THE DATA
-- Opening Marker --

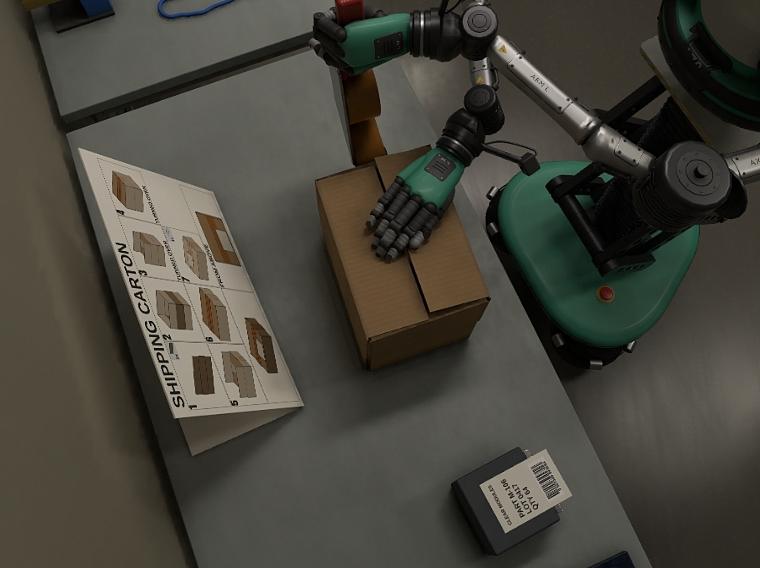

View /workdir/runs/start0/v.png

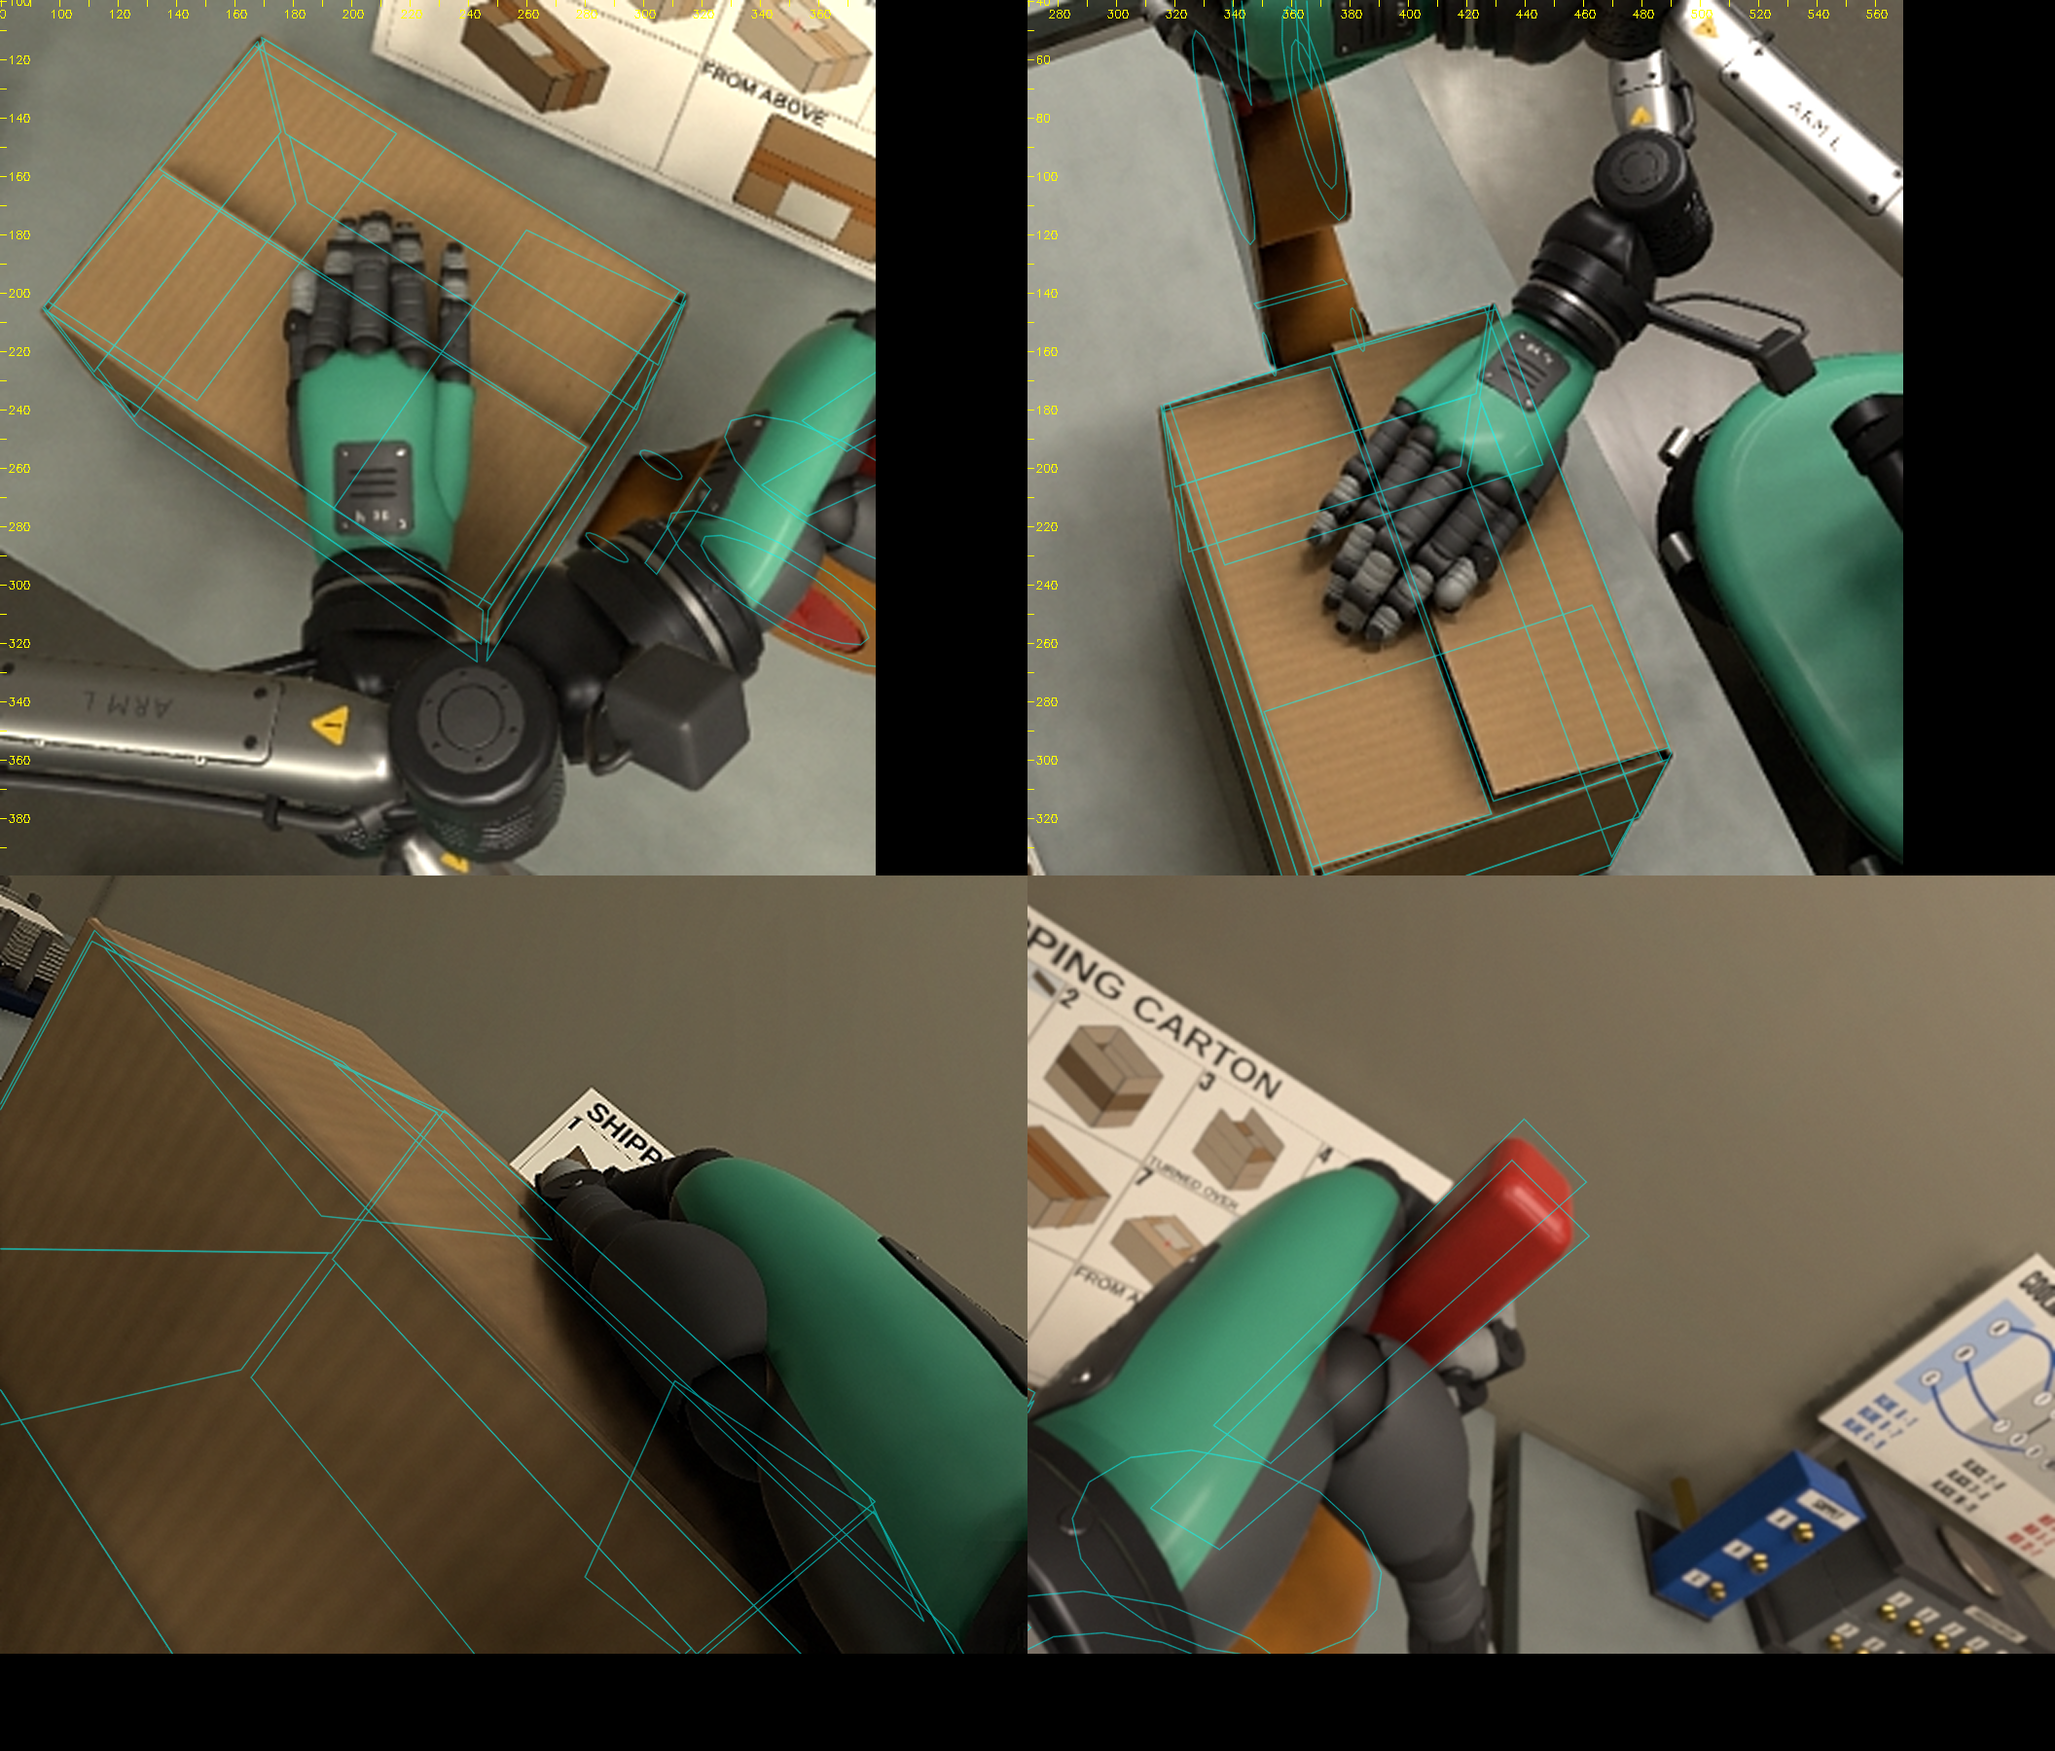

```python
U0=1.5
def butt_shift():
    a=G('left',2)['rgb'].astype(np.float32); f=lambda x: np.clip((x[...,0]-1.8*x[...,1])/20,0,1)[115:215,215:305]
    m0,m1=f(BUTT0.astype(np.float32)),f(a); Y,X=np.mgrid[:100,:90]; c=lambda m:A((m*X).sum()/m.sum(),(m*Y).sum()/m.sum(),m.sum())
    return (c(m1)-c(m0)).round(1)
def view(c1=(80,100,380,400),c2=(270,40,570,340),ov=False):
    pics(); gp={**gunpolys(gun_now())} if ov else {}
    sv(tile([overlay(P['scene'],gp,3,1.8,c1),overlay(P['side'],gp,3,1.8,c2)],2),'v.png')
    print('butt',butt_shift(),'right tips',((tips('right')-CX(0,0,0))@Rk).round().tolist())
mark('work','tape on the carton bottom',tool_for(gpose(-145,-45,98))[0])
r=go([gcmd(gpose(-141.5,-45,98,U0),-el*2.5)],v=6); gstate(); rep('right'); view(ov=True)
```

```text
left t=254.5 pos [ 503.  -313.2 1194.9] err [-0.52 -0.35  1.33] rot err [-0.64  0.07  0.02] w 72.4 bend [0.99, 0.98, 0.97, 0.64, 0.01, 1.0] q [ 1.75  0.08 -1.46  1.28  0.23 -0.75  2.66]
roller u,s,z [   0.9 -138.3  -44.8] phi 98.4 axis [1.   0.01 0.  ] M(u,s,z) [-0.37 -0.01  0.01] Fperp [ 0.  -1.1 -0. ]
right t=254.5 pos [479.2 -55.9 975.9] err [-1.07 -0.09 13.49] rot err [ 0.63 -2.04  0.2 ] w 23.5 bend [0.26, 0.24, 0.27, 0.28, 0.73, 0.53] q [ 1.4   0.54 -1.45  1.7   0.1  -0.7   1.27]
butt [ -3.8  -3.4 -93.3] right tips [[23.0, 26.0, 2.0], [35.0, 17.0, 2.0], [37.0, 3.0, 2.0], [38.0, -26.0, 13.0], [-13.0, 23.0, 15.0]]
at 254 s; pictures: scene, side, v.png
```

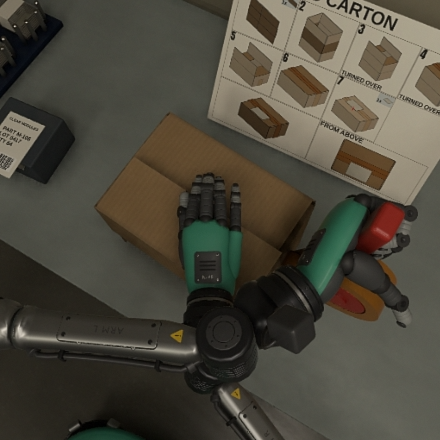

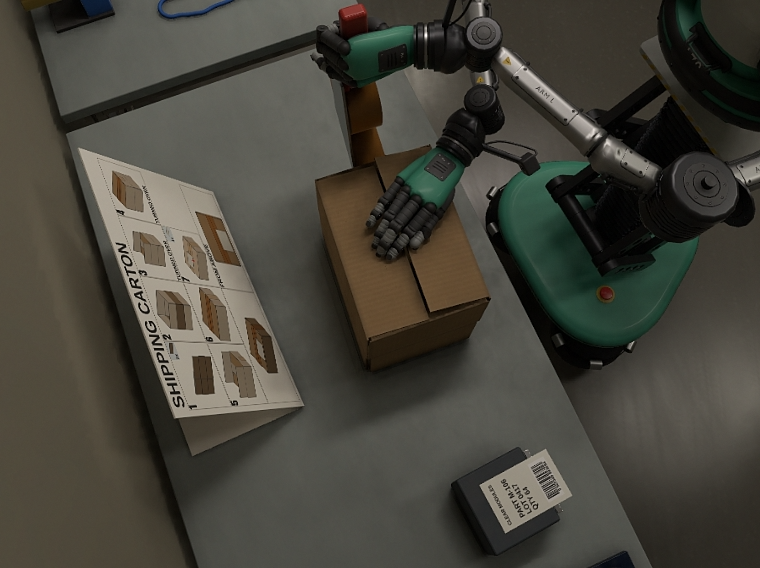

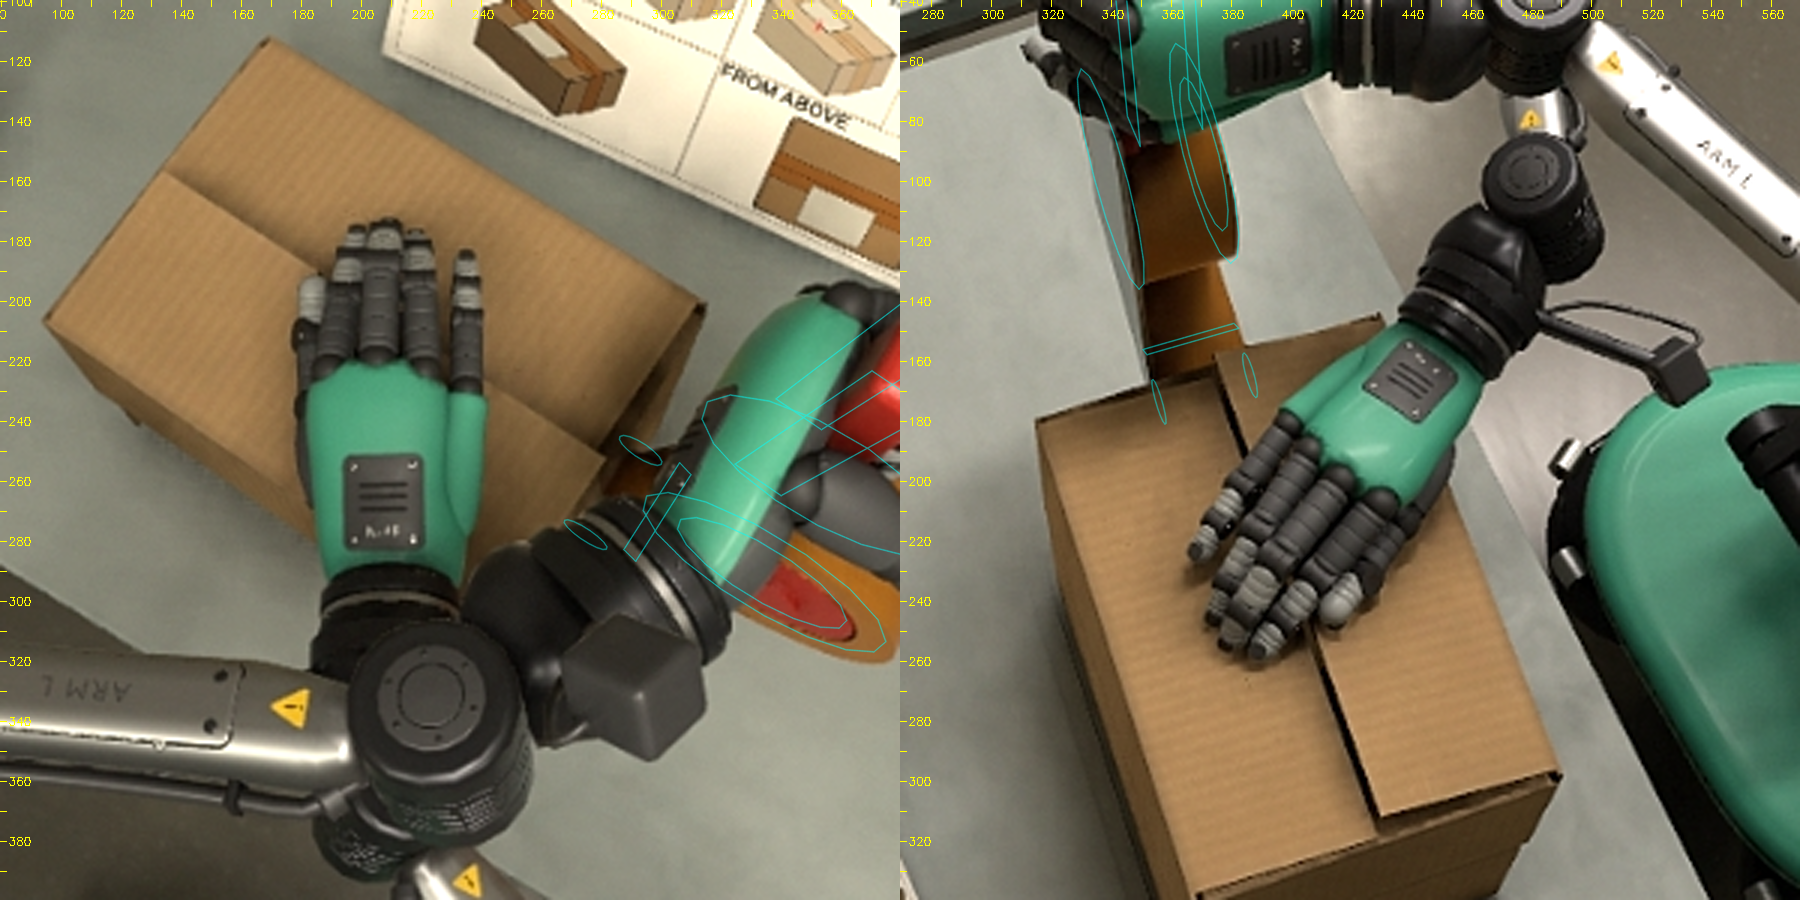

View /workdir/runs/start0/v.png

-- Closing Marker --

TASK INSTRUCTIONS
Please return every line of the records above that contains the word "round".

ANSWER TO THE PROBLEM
    return (c(m1)-c(m0)).round(1)
    print('butt',butt_shift(),'right tips',((tips('right')-CX(0,0,0))@Rk).round().tolist())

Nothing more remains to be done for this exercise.